Gelöscht? Nun ja, zumindest ist es für die Kontakte nicht mehr sichtbar. Wir wissen alle, dass einst gemachte Spuren im Netz schwieriger zu löschen sind als die Spuren auf dem Walk of Fame. Das Netz vergisst nichts. Das hat aber wenig mit Facebook zu tun, als mit dem Internet an sich. Jeder hinterlässt mit jedem Klick einen „Fingerabdruck“ durch seine IP Adresse. Das sollte jeder wissen.
 
Nun ist es möglich, seine Daten bei Facebook einzufordern, denn gemäss EU Verordnung muss dies möglich sein. Auch kein Novum. Warum also schreien nun alle nach dieser CD mit den eigenen Daten? Was ist passiert?
 
Bin ich als selbst bestimmter Nutzer solcher Medien nicht auch selber verantwortlich für die Spuren, die ich hinterlasse?
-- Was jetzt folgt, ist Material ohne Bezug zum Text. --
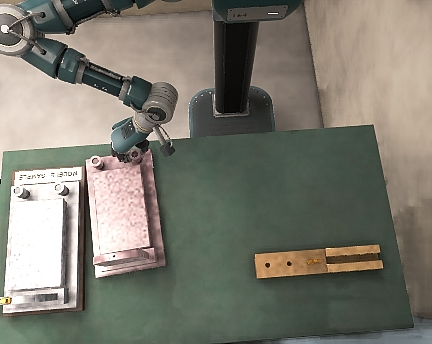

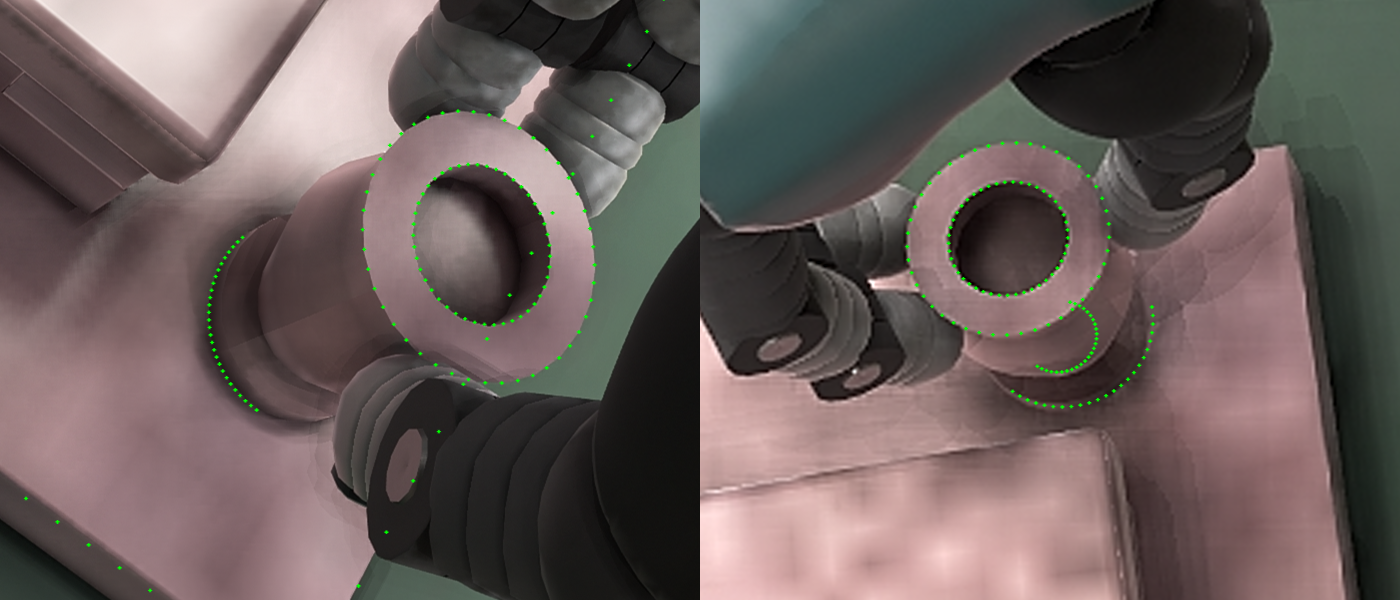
Kann ich im „realen“ Leben (ist mein Leben im Netz „un-real?“) auch hingehen und alle meine nicht mehr erwünschten Spuren einfordern? Es gibt in meinem Leben mehr Menschen, die mich mittlerweile kreuzweise können, die vieles von mir wissen, von denen ich viel weiss. That´s life, so ist das Leben. Das einzige, was ich kann, ist zu lernen, dass ich gewisse Momente vielleicht nur für mich erleben, denken, spüren will und nicht alle und jeden darüber aufklären muss.
 
Ich selber habe mir meine Daten einmal runter geladen (https://www.facebook.com/settings - Dauerte ca 6 Stunden) und wenn ich mir das so durchlese, denke ich mir auch oft, dass viele Momente, Fotos, Äusserungen nicht nötig gewesen wären.
 
(Anmerkung zum Download; Hier siehst Du alle Postings, Kommentare, Bilder. In der CD siehst Du Log-in Daten, IP Adresse, Sämtliche von Dir eingegebenen demographischen Daten, Deine Chatprotokolle, Nachrichten etc. Auch von vermeintlich gelöschten Einträgen - Schlicht alles, was Du jemals eingegeben hast.)
 
Das liegt aber nicht daran, dass Facebook sich verändert, sondern meine Einstellung, mein Umgang mit dem Medium und meinem ganz anderen Lebensstil. Aber all diese Momente, Fotos, Äusserungen tragen dazu bei, dass ich heute der bin, der ich bin. Und somit, sind diese Momente vielleicht peinlich oder veraltet, aber sie sind ein Teil von mir. Und dafür ist nur einer verantwortlich; Ich selber.
 
Ich habe gelernt. Mich gibt es mittlerweile nur „als öffentliche Person“. Ich posaune nicht mehr jede Meinung in einem Posting oder muss auf Krampf 239 Postings am Tag raus hauen, die mehr Aufschluss über mich geben, als die Patientenakte eines Psychiaters. Aber das ich es getan habe, muss ich akzeptieren. Irgendwer in Dublin (europäische Facebook Zentrale) weiss das sicher, interessiert sich wahrscheinlich eher peripher für mich.
 
Vielen von denen, die nun nach dieser Daten CD schreien, rate ich erstmal ihr Profil für Aussenstehende zu schliessen, Ihre Aktivitäten nicht jedem zugänglich zu machen (Ich bin verblüfft, wie viele hier, trotz Geschrei nach Schutz, nachlässig sind). Ausserdem vielleicht nicht jede Befindlichkeit raus zu posaunen, wenn man die Sachen nicht ein paar Monate später bereuen könnte. 
 
Im Grunde genommen ist es wie im zwischenmenschlichen Zusammensein. Irgendwer, der in ein paar Jahren nicht mehr mein Freund sein wird, weiss Dinge von mir, die besser jetzt nicht wissen sollte. Aber so spielt das Leben. Eben. Viele meiner ehemaligen Wegbegleiter vergessen auch nichts, sehen mich noch so wie vor einigen Jahren. Im Netz habe ich wenigstens die Möglichkeit nach Aktualität zu sortieren. 
 
Zum anderen will ich Fragen; Wenn die CD dann im Briefkasten landet, was dann? Dann ist bestätigt, was eh bekannt ist: Das Netz vergisst nichts. Geht es Dir dann besser? Oder geht es hier einfach um das Phänomen; Wenn alle einen Wind um eine Sache machen, mache ich doch direkt mal mit um es in ein paar Tagen gegen eine andere populistische Sache eintauschen zu können.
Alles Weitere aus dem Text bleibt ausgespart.